The United States Supreme Court, In A Plurality (7 To 2) Majority Opinion, Upholds Kentucky's (And Other States') Lethal Injection Drug Protocol.

The United States Supreme Court has issued a fractured 7 to 2 opinion in Baze Vs. Rees, 07-5439, (2008), upholding Kentucky's method of executing its prisoners by lethal injection.

The 7 justices who formed the majority, notwithstanding their differing reasons for doing so, agreed with Kentucky Supreme Court's decision, and found that "petitioners [Ralph Baze and other condemned prisoners] have not carried their burden of showing that the risk of pain from maladministration of a concededly humane lethal injection protocol, and the failure to adopt untried and untested alternatives, constitute cruel and unusual punishment."

According to the Justices, "to constitute cruel and unusual punishment, an execution
method must present a 'substantial' or 'objectively intolerable' risk of serious harm."

The fractured decision suggests that the Justices are not yet clear amongst themselves on what the standard has to be.

For instance, Justices Thomas and Scalia, who joined in the majority, found that "the plurality’s formulation of the governing standard finds no support in the original understanding of the Cruel and Unusual Punishments Clause ... ."

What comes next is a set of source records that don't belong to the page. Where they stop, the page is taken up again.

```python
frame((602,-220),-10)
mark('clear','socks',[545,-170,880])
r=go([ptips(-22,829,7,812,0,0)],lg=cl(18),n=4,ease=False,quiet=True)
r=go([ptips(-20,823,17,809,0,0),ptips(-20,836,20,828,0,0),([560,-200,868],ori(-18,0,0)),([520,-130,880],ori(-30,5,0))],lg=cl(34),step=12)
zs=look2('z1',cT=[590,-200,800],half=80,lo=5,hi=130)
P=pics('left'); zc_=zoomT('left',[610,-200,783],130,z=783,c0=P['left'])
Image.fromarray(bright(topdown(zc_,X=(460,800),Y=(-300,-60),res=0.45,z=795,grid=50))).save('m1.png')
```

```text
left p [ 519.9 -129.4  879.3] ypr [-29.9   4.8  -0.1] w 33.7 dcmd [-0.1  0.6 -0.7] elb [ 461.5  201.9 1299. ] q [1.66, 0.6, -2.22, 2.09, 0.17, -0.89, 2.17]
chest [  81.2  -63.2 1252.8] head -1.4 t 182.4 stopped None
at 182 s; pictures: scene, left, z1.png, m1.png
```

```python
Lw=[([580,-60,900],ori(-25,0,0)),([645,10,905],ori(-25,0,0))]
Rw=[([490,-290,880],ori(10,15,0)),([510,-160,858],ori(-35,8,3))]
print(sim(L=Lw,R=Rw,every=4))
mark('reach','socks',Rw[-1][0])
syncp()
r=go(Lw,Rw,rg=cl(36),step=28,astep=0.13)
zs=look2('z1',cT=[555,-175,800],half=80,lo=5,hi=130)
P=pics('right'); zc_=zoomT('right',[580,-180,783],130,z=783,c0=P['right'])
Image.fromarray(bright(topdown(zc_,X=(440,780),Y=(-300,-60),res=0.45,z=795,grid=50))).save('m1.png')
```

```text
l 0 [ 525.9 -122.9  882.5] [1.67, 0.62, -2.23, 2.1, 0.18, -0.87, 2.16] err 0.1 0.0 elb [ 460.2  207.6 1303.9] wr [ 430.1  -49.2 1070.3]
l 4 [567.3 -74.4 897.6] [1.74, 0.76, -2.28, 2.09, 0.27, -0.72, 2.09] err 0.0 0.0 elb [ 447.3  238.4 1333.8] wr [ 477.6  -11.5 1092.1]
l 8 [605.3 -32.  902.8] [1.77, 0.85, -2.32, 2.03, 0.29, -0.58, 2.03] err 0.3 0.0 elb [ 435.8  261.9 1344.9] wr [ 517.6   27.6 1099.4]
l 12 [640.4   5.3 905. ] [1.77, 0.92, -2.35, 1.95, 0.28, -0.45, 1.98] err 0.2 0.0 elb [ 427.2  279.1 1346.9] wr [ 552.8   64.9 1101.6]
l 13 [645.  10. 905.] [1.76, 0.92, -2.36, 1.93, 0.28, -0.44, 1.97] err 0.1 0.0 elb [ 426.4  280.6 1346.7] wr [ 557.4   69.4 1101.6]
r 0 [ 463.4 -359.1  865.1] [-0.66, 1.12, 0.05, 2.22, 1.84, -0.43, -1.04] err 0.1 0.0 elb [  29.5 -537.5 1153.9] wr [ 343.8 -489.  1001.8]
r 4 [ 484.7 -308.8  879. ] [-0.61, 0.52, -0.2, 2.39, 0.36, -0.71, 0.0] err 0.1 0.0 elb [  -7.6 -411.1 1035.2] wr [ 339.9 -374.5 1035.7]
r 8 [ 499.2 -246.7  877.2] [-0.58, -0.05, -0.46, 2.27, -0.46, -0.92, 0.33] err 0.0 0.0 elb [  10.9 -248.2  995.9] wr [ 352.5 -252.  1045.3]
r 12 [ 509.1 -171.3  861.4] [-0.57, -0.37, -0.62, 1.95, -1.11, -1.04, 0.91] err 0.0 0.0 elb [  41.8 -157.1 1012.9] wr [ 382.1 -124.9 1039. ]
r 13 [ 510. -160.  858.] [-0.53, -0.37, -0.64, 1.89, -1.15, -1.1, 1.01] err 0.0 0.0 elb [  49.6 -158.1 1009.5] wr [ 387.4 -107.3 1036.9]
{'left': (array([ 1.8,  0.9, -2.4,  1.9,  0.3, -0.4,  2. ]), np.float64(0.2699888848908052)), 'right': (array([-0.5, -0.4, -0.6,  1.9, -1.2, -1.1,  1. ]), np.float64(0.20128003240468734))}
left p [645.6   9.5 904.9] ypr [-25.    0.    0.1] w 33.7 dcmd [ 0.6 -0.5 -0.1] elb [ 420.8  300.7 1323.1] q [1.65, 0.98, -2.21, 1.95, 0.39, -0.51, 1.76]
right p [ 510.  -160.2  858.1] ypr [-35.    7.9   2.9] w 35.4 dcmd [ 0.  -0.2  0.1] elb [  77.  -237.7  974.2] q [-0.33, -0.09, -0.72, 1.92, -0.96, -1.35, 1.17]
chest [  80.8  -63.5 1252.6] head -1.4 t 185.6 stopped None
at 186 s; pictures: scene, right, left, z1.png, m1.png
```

Justice Breyer, another majority participant, sounds like he joined the majority because he concluded that "there cannot be found, either in the record or in the readily available literature, sufficient grounds to believe that Kentucky’s lethal injection method creates a significant risk of unnecessary suffering" -- in effect suggesting that this case is more of a failure of proof for him than anything else, and he believes that such a time may come when that proof may become available.

Justice Stevens predicts as much when he states that "instead of ending the controversy, this case will generate debate not only about the constitutionality of
the three-drug protocol, and specifically about the justification for the use of pancuronium bromide, but also about the justification for the death penalty itself."

And so it goes. Kentucky and other states can now commence with executing inmates and Kentucky will have its next execution this year, predictably.

Update 4/21: The Court has now rejected the appeals of 11 death row inmates in 7 states.